Por Anna Cristina e Souza – Advogada, Sócia do escritório Souza e Cita Advogados e colaboradora do Jornal do Síndico
O famoso jeitinho brasileiro não está presente apenas nas grandes questões sociais ou políticas. Nos condomínios, ele também se manifesta diariamente, muitas vezes de forma silenciosa, disfarçado de cordialidade, amizade, influência ou até mesmo de uma suposta flexibilização razoável.
É o morador que acredita que determinada regra não deveria ser aplicada ao seu caso. O condômino influente que tenta transformar proximidade pessoal em privilégio administrativo. Inadimplente que se sente ofendido ao ser cobrado. Há ainda o proprietário que exige tratamento diferenciado em razão do cargo que ocupa, do tempo de residência ou do relacionamento que possui com membros da gestão.
O problema é que o condomínio não consegue sobreviver com base em exceções permanentes.
A importância das regras na vida em coletividade
A convivência em condomínio exige regras claras, previsibilidade, equilíbrio e, acima de tudo, tratamento isonômico entre os moradores.
Quando a cultura do “só dessa vez” passa a prevalecer, instala-se um ambiente de insegurança administrativa. Como consequência, ocorre o desgaste da autoridade do síndico e aumenta a sensação de injustiça entre os demais condôminos.
Essa realidade pode ser observada em diversas situações do cotidiano. Entre elas estão o uso irregular das áreas comuns, o descumprimento das normas internas, a realização de obras sem autorização prévia, o excesso de barulho, a utilização indevida das vagas de garagem e a resistência ao pagamento das taxas condominiais.
Além disso, não são raras as tentativas de pressionar a administração para obtenção de vantagens pessoais, como descontos não previstos na convenção ou tratamentos diferenciados incompatíveis com as regras coletivas.
O desafio enfrentado pelos síndicos
Em muitos casos, o síndico é colocado em uma posição extremamente delicada.
De um lado, existe a obrigação legal de cumprir e fazer cumprir a convenção, o regimento interno e as deliberações aprovadas em assembleia. De outro, surge a pressão social para relevar determinada situação, compreender circunstâncias específicas ou abrir uma exceção.
Contudo, a flexibilização seletiva das regras pode gerar consequências sérias para a própria administração condominial.
As consequências do jeitinho brasileiro em condomínios
A omissão reiterada, além de enfraquecer a gestão, pode estimular novos descumprimentos. Com o passar do tempo, cria-se uma sensação de permissividade que compromete a eficácia das normas internas e dificulta futuras medidas de cobrança ou fiscalização.

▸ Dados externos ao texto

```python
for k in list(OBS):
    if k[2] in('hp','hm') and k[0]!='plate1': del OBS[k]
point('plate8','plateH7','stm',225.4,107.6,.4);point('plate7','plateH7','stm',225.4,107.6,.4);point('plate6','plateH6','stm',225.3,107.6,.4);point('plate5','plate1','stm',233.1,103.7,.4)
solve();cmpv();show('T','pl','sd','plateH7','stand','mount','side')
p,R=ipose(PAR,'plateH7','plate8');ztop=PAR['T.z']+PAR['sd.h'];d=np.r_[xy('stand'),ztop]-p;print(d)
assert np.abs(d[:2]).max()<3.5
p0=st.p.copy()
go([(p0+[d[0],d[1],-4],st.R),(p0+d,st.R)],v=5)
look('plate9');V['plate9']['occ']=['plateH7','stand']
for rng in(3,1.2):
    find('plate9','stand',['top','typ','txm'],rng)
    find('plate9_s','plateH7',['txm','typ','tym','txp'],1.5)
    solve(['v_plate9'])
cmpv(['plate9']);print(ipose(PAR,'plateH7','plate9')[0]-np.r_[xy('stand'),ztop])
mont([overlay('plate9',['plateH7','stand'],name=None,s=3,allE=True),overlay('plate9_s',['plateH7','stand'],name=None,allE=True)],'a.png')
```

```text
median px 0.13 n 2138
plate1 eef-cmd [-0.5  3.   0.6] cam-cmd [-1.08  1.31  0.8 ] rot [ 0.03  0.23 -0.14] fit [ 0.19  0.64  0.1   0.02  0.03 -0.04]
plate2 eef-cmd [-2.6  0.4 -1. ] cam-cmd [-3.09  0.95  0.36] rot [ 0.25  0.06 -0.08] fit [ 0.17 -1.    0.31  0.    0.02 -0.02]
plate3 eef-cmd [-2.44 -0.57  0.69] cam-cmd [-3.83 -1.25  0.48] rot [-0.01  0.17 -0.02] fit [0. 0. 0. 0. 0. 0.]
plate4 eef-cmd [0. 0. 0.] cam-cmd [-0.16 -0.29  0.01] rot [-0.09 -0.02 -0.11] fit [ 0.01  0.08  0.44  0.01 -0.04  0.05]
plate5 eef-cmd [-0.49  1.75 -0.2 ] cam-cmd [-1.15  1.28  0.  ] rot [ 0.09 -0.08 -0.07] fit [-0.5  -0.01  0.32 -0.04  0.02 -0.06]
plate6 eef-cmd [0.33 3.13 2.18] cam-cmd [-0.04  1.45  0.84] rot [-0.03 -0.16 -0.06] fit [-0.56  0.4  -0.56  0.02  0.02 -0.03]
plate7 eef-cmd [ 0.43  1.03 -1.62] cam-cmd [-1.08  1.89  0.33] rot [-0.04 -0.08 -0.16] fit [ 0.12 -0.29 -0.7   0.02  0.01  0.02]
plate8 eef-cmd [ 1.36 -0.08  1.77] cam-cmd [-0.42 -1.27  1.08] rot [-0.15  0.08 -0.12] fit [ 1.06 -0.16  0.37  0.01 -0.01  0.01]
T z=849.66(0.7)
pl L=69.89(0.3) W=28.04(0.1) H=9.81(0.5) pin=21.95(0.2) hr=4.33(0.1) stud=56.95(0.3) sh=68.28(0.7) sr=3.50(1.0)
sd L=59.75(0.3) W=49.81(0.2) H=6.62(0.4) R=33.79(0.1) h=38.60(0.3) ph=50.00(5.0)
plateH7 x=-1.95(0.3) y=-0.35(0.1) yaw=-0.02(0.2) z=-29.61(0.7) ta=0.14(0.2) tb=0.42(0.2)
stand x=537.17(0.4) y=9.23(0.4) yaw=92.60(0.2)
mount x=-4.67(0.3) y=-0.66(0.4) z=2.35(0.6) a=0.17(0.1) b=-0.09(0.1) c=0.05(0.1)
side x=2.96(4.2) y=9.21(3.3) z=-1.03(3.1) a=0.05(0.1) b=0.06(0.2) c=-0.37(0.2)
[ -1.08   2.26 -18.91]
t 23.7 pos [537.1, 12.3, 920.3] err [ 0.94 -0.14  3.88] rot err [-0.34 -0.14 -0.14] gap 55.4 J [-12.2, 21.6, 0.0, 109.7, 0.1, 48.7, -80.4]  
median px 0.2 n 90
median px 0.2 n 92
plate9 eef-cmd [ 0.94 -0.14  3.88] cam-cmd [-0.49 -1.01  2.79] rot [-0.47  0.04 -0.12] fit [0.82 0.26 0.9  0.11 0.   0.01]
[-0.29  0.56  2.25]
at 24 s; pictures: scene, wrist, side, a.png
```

Além disso, o jeitinho brasileiro em condomínios produz um efeito silencioso, porém profundo, sobre a convivência coletiva.
Quando determinadas condutas passam a ser toleradas por conveniência ou para evitar conflitos momentâneos, abre-se espaço para uma percepção generalizada de injustiça. Os moradores que cumprem suas obrigações começam a questionar por que devem agir corretamente se outros recebem tratamento privilegiado diante das mesmas regras.
Gradualmente, esse desgaste corrói o senso de comunidade e compromete a confiança na administração condominial.
Gestão profissional exige critérios e imparcialidade
Outro aspecto fundamental é compreender que a gestão condominial moderna exige profissionalização, transparência e limites bem definidos.
O síndico não atua como conciliador de favores. Sua função é gerir o condomínio e aplicar normas coletivas que, em muitos casos, decorrem diretamente da legislação e não podem ser flexibilizadas.
Nesse contexto, a adoção de critérios técnicos, registros formais e decisões imparciais reduz conflitos e contribui para a proteção do condomínio contra riscos jurídicos e financeiros decorrentes de concessões informais.
O interesse coletivo deve prevalecer
O desafio da gestão condominial contemporânea não está restrito à administração financeira ou operacional do condomínio.
Cada vez mais, ele está relacionado à capacidade de administrar relações humanas complexas, frequentemente marcadas por individualismo, intolerância e dificuldade de aceitar limites coletivos.
Conviver em condomínio significa compreender que o interesse individual não pode prevalecer sobre o interesse comum.
As regras existem para garantir equilíbrio, segurança e convivência harmoniosa. Por isso, o papel do síndico não deve ser o de agradar moradores específicos, mas sim o de atuar com responsabilidade, imparcialidade e respeito às normas que regem a coletividade.
Talvez um dos maiores desafios dos condomínios atuais seja justamente combater a cultura do privilégio disfarçada de bom senso. Afinal, quando cada morador acredita possuir uma exceção particular, o resultado inevitável é o enfraquecimento da própria vida em comunidade.